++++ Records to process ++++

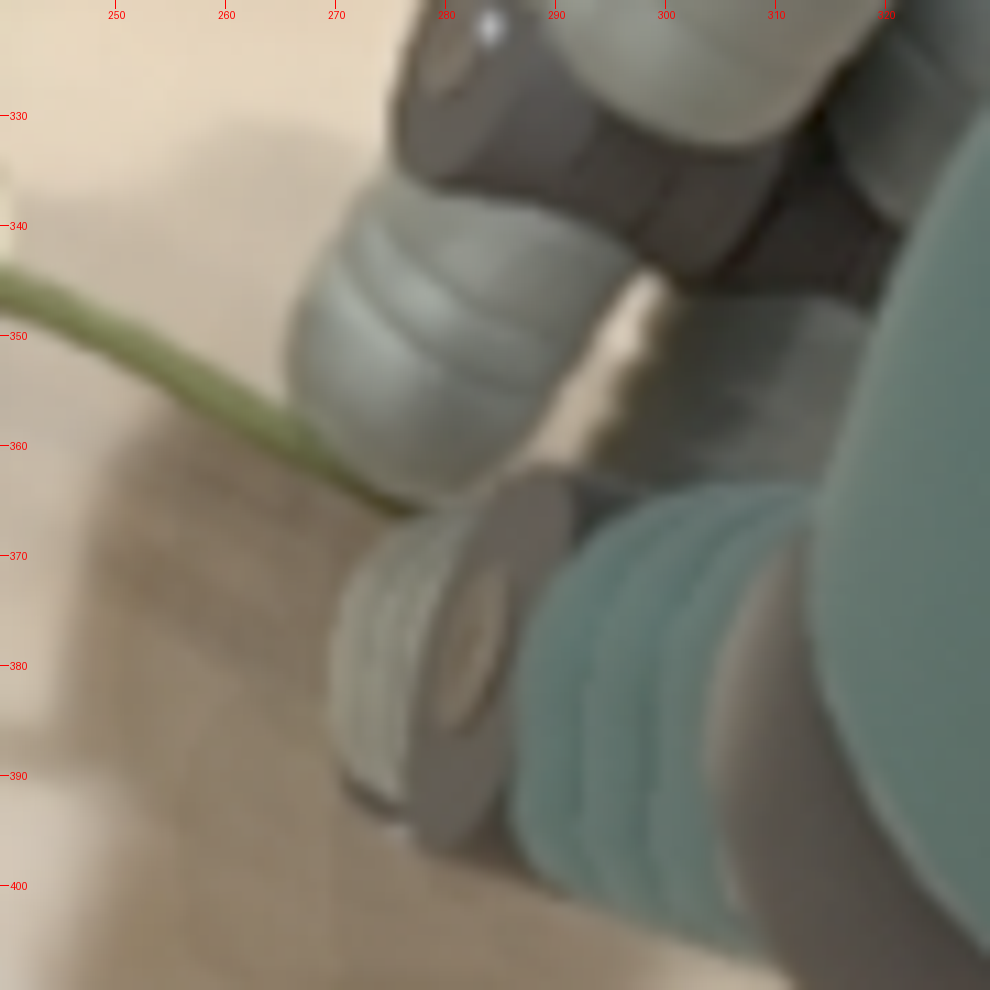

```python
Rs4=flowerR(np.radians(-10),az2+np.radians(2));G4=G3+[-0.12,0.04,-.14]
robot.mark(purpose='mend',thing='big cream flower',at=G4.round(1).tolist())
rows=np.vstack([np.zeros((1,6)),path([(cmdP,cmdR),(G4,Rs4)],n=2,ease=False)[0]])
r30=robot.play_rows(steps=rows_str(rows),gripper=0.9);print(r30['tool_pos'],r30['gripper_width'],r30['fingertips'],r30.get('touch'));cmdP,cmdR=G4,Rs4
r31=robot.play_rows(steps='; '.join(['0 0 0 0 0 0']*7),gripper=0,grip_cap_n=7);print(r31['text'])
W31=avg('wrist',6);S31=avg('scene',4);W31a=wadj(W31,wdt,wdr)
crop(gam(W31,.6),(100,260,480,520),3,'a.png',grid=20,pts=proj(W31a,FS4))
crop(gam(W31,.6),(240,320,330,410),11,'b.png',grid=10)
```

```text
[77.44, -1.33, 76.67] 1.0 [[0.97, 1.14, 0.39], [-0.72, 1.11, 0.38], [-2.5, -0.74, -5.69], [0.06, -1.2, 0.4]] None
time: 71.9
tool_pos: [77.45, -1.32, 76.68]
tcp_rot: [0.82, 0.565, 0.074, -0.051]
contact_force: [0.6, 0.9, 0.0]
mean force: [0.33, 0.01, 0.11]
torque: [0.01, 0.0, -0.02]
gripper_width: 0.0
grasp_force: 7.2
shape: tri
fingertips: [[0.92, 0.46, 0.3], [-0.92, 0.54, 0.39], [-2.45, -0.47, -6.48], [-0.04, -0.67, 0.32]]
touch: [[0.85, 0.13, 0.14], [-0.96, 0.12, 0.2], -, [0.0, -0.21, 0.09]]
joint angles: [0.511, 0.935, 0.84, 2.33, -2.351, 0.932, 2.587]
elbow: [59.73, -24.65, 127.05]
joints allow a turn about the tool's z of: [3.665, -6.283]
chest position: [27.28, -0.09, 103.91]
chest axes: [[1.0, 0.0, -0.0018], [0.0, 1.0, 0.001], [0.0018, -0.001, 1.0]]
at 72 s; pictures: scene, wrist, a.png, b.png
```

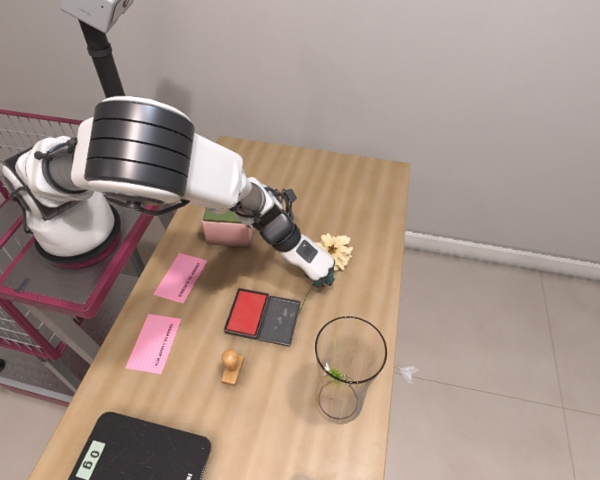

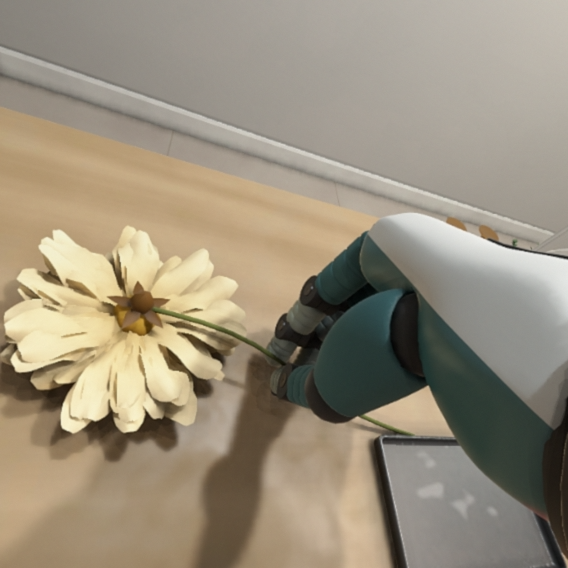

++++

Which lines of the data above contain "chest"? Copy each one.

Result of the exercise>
chest position: [27.28, -0.09, 103.91]
chest axes: [[1.0, 0.0, -0.0018], [0.0, 1.0, 0.001], [0.0018, -0.001, 1.0]]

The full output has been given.